D:\Usuarios\westerley.reis\AppData\Local\Continuum\Anaconda3\lib\site-packages\statsmodels\nonparametric\kdetools.py:20: VisibleDeprecationWarning: using a non-integer number instead of an integer will result in an error in the future
  y = X[:m/2+1] + np.r_[0,X[m/2+1:],0]*1j
Out[46]:
<matplotlib.axes._subplots.AxesSubplot at 0x10dc84a8>

Conclusion

Do we focus our efforts on the app or on the development of the website?


In [47]:
df = pd.DataFrame(lm.coef_, X.columns, columns=['Coefficient'])

In [48]:
df


Out[48]:
Coefficient
Avg. Session Length 25.981550
Time on App 38.590159
Time on Website 0.190405
Length of Membership 61.279097

How can you interpret these coefficients?

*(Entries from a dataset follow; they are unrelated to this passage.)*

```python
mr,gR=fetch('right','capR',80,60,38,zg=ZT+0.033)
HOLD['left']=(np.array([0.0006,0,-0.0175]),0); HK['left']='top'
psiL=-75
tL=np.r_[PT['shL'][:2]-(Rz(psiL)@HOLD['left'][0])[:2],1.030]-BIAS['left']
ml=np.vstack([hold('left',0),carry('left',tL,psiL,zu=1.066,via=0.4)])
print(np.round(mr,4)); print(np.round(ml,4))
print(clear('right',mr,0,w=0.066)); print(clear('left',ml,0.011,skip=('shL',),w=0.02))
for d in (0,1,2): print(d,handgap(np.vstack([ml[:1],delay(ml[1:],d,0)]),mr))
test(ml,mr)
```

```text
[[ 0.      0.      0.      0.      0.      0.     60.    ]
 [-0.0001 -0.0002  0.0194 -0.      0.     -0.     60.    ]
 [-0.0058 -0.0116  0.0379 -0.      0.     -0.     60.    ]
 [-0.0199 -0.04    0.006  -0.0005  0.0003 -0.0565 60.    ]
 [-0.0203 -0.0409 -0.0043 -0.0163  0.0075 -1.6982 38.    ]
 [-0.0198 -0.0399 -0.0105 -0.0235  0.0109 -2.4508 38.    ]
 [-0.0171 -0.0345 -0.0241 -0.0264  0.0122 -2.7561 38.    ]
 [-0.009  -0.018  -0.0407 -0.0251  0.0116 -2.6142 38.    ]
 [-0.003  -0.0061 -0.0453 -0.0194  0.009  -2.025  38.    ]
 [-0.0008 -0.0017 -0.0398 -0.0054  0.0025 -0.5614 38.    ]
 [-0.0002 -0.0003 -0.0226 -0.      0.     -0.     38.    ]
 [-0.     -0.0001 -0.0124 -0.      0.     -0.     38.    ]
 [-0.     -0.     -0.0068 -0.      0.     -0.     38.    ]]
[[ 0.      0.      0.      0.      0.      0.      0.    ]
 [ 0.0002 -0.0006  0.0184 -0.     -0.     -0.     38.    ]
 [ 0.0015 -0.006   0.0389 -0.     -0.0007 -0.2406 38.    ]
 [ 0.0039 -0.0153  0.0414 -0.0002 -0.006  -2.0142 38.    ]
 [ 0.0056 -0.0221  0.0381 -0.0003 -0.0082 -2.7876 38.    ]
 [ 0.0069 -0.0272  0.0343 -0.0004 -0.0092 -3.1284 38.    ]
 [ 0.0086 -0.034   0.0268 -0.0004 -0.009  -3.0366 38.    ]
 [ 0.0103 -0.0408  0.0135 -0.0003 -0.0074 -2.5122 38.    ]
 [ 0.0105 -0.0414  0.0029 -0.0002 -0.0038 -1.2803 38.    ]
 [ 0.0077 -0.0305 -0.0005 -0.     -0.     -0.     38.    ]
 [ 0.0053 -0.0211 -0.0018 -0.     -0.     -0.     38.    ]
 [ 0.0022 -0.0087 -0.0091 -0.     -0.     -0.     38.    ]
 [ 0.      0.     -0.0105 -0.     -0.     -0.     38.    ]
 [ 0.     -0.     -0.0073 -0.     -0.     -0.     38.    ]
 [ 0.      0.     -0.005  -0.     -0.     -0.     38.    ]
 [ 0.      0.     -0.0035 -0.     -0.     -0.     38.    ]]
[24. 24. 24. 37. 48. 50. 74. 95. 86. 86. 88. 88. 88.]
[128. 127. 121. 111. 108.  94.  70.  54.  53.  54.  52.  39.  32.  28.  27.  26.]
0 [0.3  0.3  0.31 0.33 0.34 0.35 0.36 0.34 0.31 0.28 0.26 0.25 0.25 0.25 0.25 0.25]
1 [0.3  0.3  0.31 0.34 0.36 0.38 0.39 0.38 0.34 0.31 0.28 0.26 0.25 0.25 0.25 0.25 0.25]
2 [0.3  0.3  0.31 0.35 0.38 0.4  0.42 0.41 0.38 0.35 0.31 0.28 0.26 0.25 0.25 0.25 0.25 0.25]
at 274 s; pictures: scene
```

  • Holding all the other features fixed, 1 unit increase in Avg. Session Length is associated with an increase of 25.98 total dollars spent.
  • Holding all the other features fixed, 1 unit increase in Time on App is associated with an increase of 38.59 total dollars spent.
  • Holding all the other features fixed, 1 unit increase in Time on Website is associated with an increase of 0.19 total dollars spent.
  • Holding all the other features fixed, 1 unit increase in Length of Membership is associated with an increase of 61.27 total dollars spent.

Should the company focus more on their mobile app or on their website?

There are 2 ways to think about this: Develop the website to catch up to the performance of the mobile app, or just develop the app more since that's what is working better. The answer to this question really depends on the company. As a Data Scientist, it's great to explore the relationship between the Length of Membership and Mobile App (or Website) before draw a conclusion.